Nelle procedure di licenziamento collettivo, l’onere della prova sull’osservanza e razionalità dei criteri di scelta dei lavoratori è rigorosamente a carico dell’azienda. In particolare, la prova fornita dal datore di lavoro deve aggirare e vincere le eventuali contestazioni specifiche che il lavoratore interessato abbia sollevato su questo punto. In ogni caso, come ha avuto modo di precisare la Cassazione nella sentenza 13871 del 22 maggio 2019, l’annullamento del licenziamento collettivo per violazione dei criteri di scelta può essere richiesto solo dai lavoratori che, in concreto, abbiano subito un trattamento deteriore e dunque uno specifico pregiudizio per effetto della violazione. Di conseguenza, la richiesta non può arrivare indistintamente e cumulativamente da ciascuno dei lavoratori licenziati.
La definizione dei criteri di scelta da adottare nelle procedure di mobilità segue regole diverse, in ragione del fatto che sia stato raggiunto o meno un accordo sindacale (articolo 5 della legge 223/1991).
In caso di accordo sindacale, i criteri formano oggetto di convenzione, prevalentemente in base alle esigenze tecnico-produttive e organizzative. Nell’ambito degli accordi si possono prevedere criteri di natura astratta, validi per la generalità dell’azienda e dei lavoratori, o arrivare al punto di stilare una graduatoria specifica dei lavoratori da licenziare. È frequente, ad esempio, l’accordo basato – nell’ambito dei criteri tecnico-produttivi – sulle necessità aziendali legate alla presenza nel personale dei requisiti per accedere alla pensione, fatta salva l’osservanza del principio di non discriminazione, che si ritiene ricorrere nei casi in cui l’accertamento del personale da licenziare avvenga sulla base di criteri e parametri “automatici”, senza spazi per interventi discrezionali dell’azienda.
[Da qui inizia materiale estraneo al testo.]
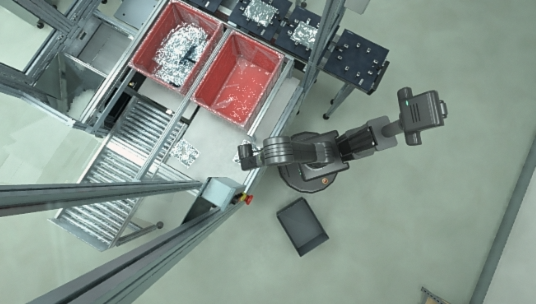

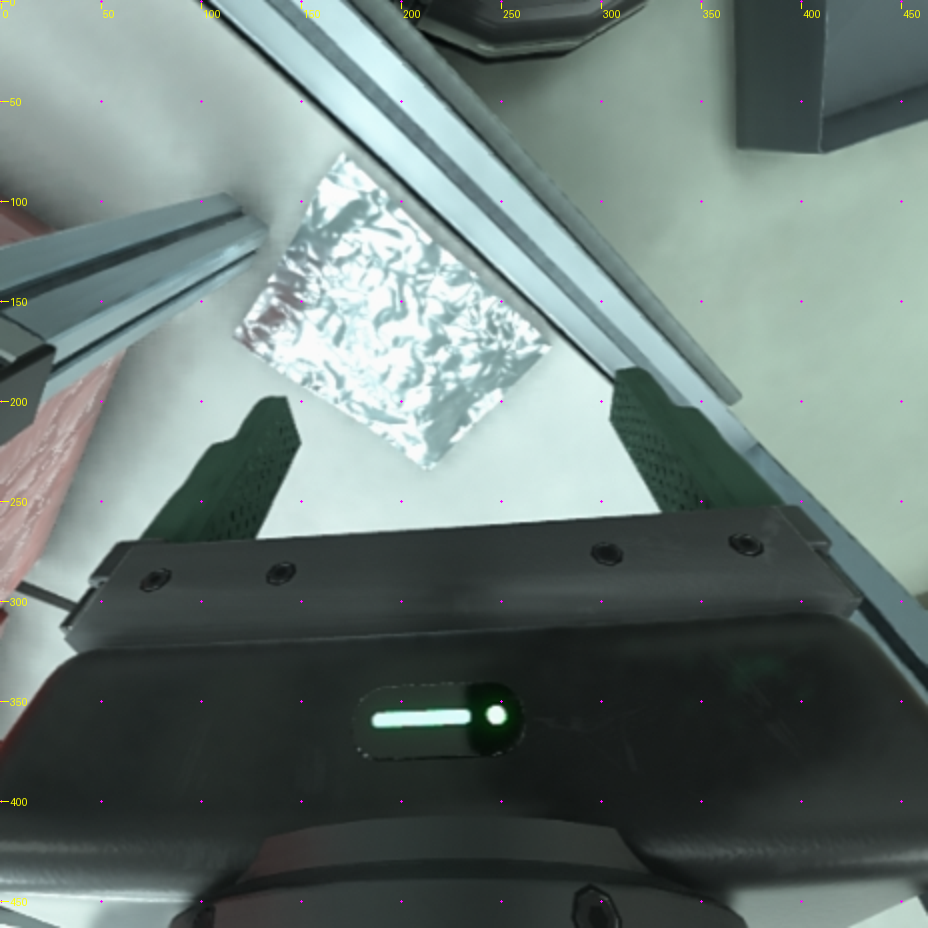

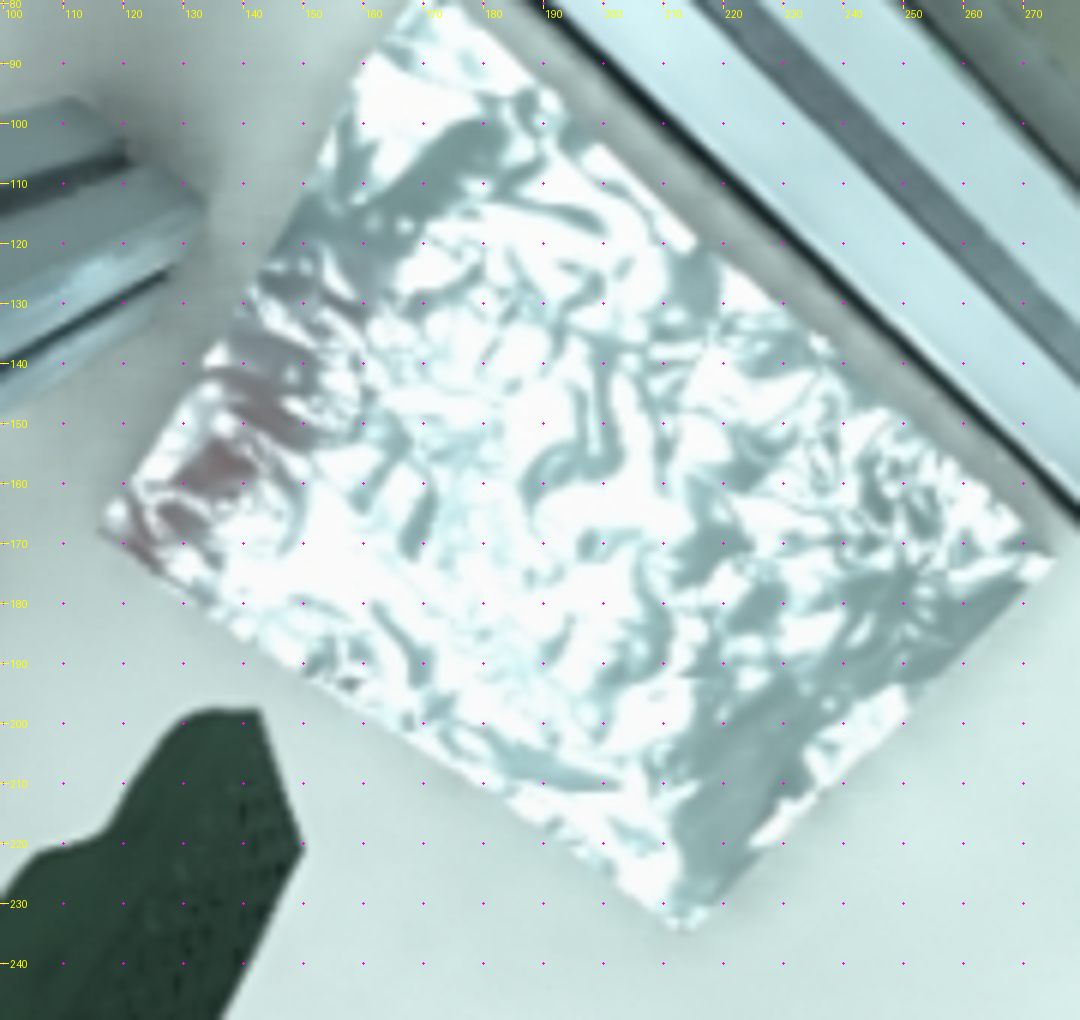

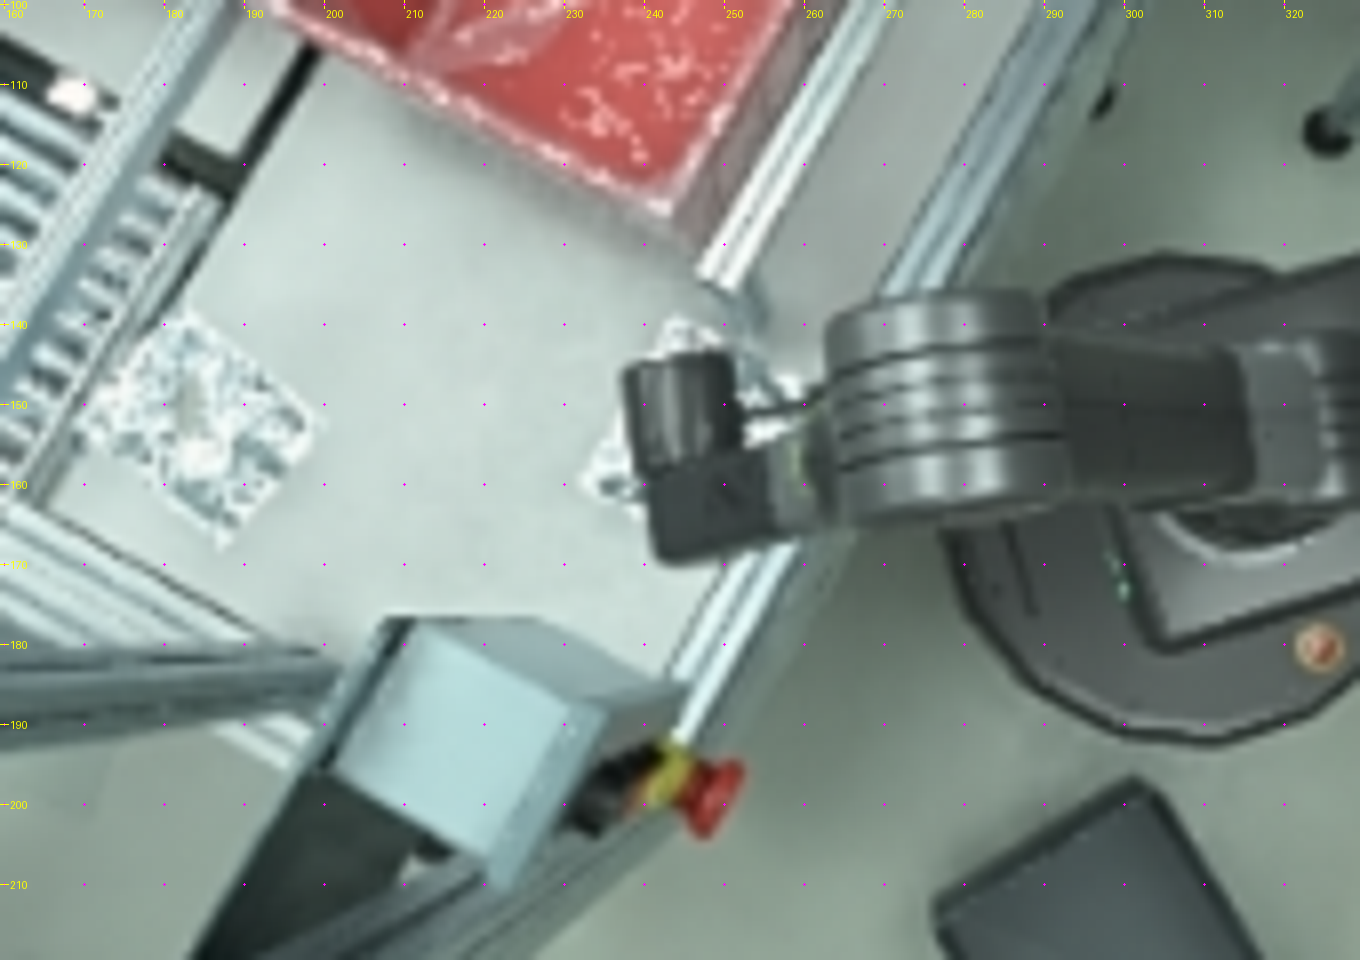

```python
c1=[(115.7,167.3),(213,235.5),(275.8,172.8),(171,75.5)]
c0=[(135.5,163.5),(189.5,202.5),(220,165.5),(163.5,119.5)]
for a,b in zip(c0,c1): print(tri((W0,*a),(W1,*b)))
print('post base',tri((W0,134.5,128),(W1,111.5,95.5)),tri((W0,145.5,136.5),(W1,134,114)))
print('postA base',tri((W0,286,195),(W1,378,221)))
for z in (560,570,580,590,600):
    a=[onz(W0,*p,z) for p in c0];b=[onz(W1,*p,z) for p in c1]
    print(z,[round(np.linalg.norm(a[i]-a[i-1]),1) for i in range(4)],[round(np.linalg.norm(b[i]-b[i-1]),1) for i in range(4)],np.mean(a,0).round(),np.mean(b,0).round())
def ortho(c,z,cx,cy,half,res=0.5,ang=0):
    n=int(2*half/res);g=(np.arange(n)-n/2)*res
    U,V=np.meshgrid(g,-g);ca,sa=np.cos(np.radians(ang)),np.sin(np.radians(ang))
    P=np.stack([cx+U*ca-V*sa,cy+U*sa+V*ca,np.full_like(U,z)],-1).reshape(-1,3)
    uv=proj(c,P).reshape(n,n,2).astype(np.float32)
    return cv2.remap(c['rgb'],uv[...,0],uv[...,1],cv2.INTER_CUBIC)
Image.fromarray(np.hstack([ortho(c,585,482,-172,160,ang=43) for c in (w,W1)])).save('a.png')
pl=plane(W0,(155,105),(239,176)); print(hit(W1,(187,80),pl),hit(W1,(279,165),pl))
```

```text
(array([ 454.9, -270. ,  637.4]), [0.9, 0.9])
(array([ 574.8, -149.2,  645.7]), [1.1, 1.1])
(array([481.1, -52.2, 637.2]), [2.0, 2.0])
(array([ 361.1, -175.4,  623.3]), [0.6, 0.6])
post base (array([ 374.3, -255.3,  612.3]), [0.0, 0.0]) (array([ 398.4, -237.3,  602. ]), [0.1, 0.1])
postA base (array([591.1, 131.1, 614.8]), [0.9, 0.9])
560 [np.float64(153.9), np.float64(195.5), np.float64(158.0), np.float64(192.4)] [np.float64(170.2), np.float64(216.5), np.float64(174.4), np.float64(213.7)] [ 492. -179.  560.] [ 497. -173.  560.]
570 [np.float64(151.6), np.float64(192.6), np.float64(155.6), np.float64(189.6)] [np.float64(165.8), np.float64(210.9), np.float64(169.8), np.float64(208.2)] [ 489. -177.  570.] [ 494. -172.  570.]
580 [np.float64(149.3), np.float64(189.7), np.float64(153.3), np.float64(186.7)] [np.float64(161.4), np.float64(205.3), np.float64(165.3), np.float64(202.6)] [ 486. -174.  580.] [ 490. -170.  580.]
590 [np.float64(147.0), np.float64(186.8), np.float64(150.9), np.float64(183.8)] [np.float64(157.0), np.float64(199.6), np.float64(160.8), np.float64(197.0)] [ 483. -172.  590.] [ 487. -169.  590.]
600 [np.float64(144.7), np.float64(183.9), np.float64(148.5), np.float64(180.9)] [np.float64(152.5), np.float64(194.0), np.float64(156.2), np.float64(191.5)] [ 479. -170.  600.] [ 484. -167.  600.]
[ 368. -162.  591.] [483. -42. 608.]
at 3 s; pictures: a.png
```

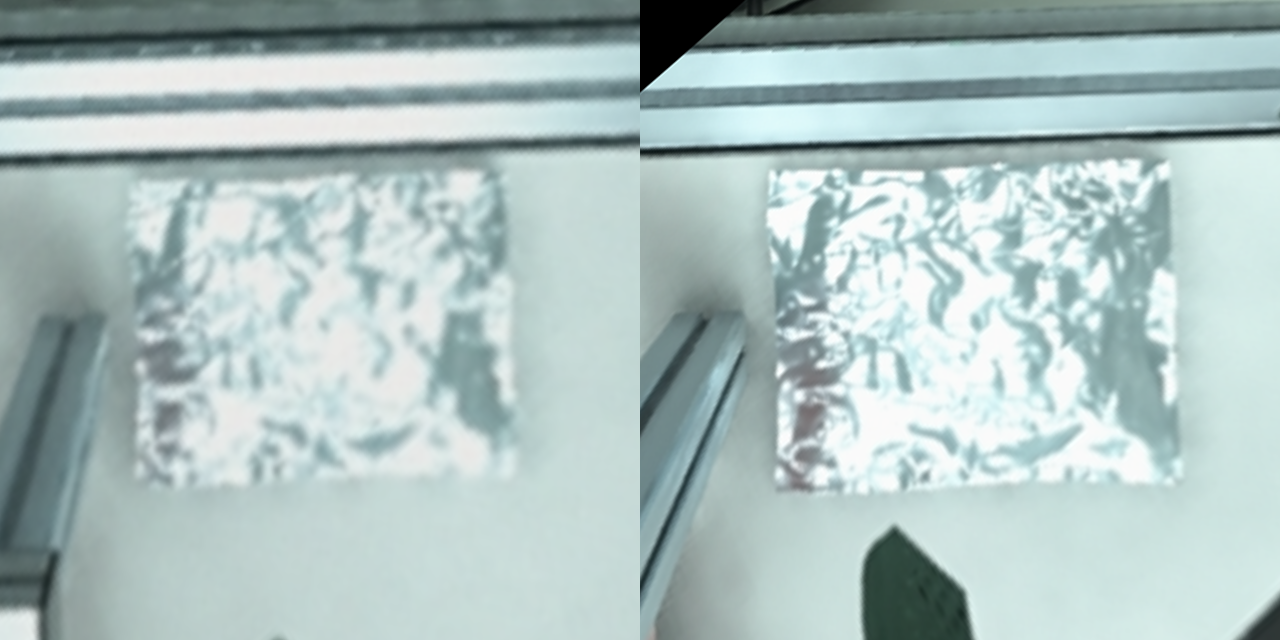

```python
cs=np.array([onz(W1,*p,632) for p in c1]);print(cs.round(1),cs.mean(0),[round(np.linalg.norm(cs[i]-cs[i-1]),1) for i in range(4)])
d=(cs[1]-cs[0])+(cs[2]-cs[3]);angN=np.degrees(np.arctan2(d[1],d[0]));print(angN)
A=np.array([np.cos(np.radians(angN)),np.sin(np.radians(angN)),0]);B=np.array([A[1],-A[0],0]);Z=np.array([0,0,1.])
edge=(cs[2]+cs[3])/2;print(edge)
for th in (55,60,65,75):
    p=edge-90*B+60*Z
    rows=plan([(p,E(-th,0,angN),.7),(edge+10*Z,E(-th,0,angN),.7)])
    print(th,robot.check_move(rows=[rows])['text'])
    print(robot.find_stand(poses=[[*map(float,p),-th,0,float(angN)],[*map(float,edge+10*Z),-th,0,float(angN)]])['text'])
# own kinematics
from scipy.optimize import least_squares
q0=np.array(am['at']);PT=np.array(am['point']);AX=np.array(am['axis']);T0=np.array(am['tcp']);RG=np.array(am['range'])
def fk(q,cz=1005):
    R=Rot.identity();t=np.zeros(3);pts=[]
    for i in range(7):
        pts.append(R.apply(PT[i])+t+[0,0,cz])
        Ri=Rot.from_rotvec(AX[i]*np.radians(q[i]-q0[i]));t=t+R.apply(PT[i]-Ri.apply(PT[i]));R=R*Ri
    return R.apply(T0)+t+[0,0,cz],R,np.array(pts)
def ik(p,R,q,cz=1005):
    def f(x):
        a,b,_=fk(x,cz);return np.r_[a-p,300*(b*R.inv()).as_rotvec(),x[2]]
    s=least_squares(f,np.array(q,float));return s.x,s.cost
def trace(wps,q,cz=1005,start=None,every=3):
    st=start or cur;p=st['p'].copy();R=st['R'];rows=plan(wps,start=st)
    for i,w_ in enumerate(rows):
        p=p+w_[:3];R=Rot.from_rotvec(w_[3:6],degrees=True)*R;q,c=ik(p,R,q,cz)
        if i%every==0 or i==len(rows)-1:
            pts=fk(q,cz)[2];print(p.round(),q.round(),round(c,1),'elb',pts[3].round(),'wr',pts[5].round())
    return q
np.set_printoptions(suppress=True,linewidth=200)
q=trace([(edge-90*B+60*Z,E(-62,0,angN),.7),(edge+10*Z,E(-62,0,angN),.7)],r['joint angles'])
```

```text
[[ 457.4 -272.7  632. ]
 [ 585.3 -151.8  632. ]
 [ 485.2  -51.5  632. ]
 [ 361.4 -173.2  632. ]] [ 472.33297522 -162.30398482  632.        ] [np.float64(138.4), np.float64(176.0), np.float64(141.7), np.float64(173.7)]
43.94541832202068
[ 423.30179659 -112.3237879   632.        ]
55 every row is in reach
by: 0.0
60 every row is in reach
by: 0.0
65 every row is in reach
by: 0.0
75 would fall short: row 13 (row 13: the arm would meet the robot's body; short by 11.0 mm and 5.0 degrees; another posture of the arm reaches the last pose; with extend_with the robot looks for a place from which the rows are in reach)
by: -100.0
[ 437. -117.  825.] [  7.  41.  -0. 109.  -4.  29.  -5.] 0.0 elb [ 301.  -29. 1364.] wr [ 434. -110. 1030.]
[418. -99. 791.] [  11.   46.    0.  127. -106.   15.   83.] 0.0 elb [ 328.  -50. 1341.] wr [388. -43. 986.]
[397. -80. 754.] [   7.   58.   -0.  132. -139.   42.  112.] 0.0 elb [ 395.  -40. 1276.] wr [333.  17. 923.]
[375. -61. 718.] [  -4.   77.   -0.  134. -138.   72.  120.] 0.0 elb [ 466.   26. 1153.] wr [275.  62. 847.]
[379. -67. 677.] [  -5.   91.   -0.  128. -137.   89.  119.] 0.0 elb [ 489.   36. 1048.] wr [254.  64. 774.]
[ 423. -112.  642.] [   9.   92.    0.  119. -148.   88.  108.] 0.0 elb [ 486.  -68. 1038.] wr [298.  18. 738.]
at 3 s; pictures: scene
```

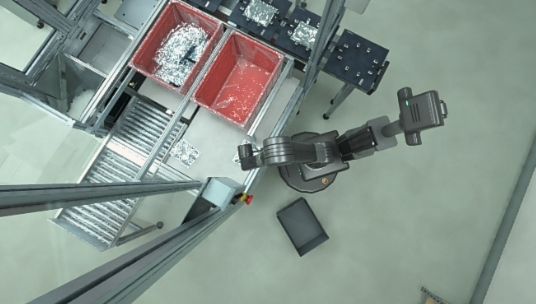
Se la ristrutturazione o riorganizzazione aziendale è riferita a uno specifico reparto o stabilimento (unità produttiva) da sopprimere, si ritiene valida la scelta che determina l’applicazione dei licenziamenti a quello specifico ambito aziendale.
In assenza di accordo sindacale, la legge prevede criteri specifici, da seguire e applicare in concorso fra loro:
-carichi di famiglia;
-anzianità;
-esigenze tecnico produttive e organizzative.
Su quest’ultimo criterio, fermo restando il principio che richiede una valutazione globale dei criteri, la giurisprudenza ammette che si possa dare prevalenza allo stesso, con le dovute cautele, considerato che è il criterio tendenzialmente più allineato e coerente con le finalità che un’impresa persegue con la riduzione del personale tramite i licenziamenti collettivi.
I principi di buona fede e correttezza devono guidare il lavoro di scelta e comparazione delle posizioni professionali coinvolte nella procedura di mobilità (articoli 1175 e 1375 del Codice civile) e devono essere riguardati come parametri guida di comparazione delle rispettive posizioni delle parti sociali coinvolte.
La comparazione e la scelta vanno effettuate nell’ambito dell’intero complesso aziendale, salvo dimostrare che le operazioni di ristrutturazione riguardino uno specifico settore aziendale, esaurendo in questo ambito i propri effetti. Bisogna poter dimostrare che l’applicazione del criterio di scelta nello specifico settore e/o reparto sia in linea di continuità logica e finalistica con le esigenze tecniche, produttive e organizzative poste alla base dell’intera procedura di mobilità. È anche necessario evitare le confusioni di ruoli e professionalità, che si manifestano, ad esempio, laddove professionalità specifiche del reparto scelto siano fungibili con quelle mantenute nell’altra parte dell’azienda.
Se i lavoratori licenziati sono reintegrati, l’impresa, sempre nel rispetto dei criteri di scelta previsti dall’articolo 5, comma 1, può risolvere il rapporto di lavoro con un numero di lavoratori pari a quello dei lavoratori reintegrati, senza dover esperire una nuova procedura, dandone comunicazione alle rappresentanze sindacali (il principio non opera per gli assunti in base al Dlgs 23/2015).